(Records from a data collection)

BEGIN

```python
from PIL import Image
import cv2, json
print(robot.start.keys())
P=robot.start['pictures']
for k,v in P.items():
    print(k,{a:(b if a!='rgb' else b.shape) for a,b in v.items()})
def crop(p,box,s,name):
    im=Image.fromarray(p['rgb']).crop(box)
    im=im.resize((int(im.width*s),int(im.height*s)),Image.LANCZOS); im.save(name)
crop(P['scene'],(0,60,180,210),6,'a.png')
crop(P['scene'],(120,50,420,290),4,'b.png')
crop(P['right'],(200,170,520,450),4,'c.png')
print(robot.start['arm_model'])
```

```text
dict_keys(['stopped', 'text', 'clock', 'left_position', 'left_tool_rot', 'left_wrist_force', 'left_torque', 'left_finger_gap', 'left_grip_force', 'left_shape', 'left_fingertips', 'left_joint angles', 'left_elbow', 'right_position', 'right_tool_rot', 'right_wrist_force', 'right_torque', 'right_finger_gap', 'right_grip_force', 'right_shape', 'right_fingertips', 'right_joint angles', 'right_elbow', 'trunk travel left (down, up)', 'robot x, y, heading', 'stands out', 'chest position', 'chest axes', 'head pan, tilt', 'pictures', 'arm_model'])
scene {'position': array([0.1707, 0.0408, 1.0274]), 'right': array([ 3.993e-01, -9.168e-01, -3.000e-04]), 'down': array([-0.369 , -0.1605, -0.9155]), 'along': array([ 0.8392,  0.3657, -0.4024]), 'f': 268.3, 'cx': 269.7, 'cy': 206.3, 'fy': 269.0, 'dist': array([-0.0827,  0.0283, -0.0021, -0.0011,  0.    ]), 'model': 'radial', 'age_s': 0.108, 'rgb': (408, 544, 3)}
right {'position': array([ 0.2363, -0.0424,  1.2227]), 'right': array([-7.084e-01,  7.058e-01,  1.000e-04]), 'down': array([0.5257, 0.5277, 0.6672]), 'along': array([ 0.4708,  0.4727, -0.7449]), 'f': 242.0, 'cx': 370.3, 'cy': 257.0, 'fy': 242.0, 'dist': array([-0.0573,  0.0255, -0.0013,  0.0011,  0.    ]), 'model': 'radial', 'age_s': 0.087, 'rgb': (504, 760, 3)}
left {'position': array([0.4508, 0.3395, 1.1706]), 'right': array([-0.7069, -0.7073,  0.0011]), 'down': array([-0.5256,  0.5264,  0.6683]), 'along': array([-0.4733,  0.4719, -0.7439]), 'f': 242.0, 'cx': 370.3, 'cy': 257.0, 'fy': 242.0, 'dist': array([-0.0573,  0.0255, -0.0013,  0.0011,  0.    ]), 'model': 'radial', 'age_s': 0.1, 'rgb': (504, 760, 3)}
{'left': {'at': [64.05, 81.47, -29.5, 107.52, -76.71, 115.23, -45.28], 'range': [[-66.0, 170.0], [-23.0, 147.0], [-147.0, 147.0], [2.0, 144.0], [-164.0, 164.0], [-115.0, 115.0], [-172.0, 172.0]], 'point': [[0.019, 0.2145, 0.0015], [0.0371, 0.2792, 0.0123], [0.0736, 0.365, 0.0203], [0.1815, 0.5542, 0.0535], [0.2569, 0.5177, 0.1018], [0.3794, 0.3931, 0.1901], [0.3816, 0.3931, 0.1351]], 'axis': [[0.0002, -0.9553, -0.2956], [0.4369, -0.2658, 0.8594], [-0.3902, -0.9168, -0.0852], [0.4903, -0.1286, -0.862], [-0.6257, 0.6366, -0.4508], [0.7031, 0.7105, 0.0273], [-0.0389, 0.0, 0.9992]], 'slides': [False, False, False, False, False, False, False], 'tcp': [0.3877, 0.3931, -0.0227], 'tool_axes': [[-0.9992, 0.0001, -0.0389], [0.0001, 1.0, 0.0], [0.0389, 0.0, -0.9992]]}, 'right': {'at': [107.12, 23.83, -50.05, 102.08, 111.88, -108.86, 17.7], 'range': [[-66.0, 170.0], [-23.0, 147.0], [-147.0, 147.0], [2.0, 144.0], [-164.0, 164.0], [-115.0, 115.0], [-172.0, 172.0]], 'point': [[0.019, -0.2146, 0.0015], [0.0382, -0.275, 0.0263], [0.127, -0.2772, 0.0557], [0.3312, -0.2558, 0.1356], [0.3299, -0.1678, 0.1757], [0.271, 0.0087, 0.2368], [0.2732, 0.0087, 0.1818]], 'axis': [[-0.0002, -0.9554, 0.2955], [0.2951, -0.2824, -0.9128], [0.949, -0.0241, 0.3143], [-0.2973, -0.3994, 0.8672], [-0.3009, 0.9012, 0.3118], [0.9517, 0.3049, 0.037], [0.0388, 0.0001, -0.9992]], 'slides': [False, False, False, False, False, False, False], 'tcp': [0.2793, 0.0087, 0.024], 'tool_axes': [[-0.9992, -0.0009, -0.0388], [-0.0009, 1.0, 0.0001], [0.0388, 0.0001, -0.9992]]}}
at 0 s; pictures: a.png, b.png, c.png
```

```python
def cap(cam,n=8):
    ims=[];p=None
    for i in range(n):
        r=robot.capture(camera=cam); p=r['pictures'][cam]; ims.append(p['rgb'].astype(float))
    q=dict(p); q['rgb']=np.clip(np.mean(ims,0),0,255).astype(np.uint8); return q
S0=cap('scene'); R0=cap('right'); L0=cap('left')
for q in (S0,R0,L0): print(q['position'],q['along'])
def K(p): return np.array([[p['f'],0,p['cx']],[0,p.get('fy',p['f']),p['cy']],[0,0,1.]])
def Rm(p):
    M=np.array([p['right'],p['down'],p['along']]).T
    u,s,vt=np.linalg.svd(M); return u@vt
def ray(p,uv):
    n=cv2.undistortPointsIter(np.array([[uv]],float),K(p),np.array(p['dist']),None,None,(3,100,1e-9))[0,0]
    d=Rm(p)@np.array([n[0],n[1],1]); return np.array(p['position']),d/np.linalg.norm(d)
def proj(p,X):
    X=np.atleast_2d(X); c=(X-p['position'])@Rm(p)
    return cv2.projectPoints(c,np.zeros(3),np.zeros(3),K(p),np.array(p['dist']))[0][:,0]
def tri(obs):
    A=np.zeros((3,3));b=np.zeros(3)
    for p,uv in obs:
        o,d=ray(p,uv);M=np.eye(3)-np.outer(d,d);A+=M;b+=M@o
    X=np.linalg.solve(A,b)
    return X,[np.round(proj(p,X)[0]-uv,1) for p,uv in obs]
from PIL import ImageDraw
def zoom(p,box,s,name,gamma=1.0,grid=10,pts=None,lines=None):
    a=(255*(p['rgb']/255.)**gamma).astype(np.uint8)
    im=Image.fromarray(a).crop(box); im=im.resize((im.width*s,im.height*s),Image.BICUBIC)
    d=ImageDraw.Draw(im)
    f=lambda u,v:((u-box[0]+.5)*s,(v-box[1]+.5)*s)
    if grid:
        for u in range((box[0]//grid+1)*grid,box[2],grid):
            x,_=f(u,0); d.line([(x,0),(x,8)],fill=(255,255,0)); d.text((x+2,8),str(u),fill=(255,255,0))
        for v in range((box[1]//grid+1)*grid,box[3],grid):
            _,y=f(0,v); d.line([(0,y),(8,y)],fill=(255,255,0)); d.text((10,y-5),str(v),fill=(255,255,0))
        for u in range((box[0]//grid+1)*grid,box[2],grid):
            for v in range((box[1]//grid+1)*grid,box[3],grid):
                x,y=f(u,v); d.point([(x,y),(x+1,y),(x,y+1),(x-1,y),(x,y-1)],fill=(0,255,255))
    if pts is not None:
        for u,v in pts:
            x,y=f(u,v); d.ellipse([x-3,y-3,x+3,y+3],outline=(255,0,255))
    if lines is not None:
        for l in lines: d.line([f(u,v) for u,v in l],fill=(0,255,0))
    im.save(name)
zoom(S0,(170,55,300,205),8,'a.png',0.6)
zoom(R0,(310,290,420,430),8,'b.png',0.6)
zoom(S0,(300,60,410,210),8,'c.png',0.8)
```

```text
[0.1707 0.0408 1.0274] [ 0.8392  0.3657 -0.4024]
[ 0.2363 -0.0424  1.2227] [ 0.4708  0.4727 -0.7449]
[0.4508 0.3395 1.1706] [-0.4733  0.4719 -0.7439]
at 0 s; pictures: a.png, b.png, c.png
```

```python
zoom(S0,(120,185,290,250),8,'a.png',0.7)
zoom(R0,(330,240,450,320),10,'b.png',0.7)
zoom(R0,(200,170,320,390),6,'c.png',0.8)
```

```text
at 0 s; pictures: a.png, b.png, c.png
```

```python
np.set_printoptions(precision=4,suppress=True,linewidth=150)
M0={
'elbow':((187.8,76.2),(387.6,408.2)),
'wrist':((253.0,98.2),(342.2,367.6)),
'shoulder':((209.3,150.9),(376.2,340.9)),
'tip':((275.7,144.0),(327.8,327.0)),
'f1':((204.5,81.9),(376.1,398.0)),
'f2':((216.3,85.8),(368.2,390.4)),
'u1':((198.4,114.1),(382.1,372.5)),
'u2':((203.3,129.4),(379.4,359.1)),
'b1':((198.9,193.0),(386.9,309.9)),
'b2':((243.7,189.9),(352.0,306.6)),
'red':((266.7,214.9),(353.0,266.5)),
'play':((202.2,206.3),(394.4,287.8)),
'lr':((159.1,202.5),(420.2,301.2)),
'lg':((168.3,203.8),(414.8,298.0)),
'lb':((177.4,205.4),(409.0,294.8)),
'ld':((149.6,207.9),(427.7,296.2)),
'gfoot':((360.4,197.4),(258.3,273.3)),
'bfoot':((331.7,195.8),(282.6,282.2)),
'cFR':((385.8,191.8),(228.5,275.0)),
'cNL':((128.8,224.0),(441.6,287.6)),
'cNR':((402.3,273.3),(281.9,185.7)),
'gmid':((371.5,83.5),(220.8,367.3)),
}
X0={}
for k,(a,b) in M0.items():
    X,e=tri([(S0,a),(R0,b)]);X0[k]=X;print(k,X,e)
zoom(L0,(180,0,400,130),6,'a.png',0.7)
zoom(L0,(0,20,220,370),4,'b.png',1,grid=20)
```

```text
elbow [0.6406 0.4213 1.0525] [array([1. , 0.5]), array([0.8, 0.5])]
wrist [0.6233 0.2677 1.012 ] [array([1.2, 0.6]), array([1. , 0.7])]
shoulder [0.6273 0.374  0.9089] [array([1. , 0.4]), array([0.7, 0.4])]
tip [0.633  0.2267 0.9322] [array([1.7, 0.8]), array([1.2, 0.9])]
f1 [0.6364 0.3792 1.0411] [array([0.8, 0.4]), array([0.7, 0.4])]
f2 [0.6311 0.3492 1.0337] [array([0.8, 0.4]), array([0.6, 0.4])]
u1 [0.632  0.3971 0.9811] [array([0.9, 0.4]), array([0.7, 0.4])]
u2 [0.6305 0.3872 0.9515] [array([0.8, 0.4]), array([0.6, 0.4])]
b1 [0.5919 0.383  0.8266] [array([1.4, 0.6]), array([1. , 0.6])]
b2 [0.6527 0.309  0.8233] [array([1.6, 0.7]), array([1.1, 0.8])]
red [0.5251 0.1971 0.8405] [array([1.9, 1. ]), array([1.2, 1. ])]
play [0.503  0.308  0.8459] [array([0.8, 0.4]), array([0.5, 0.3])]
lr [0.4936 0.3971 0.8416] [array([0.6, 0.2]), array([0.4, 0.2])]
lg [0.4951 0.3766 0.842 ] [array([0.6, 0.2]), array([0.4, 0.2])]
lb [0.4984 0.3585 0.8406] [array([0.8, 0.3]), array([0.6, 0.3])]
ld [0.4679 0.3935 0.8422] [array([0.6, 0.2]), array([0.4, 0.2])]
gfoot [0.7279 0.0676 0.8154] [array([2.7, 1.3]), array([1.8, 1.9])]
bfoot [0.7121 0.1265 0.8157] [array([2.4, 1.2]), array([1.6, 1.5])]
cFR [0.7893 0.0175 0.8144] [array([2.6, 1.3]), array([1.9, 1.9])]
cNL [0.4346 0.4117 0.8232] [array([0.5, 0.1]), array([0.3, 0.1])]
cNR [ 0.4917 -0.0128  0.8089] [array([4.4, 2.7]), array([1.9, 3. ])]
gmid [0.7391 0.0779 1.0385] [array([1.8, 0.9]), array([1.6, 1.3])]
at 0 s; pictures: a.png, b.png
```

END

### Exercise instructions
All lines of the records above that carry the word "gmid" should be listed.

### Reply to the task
'gmid':((371.5,83.5),(220.8,367.3)),
gmid [0.7391 0.0779 1.0385] [array([1.8, 0.9]), array([1.6, 1.3])]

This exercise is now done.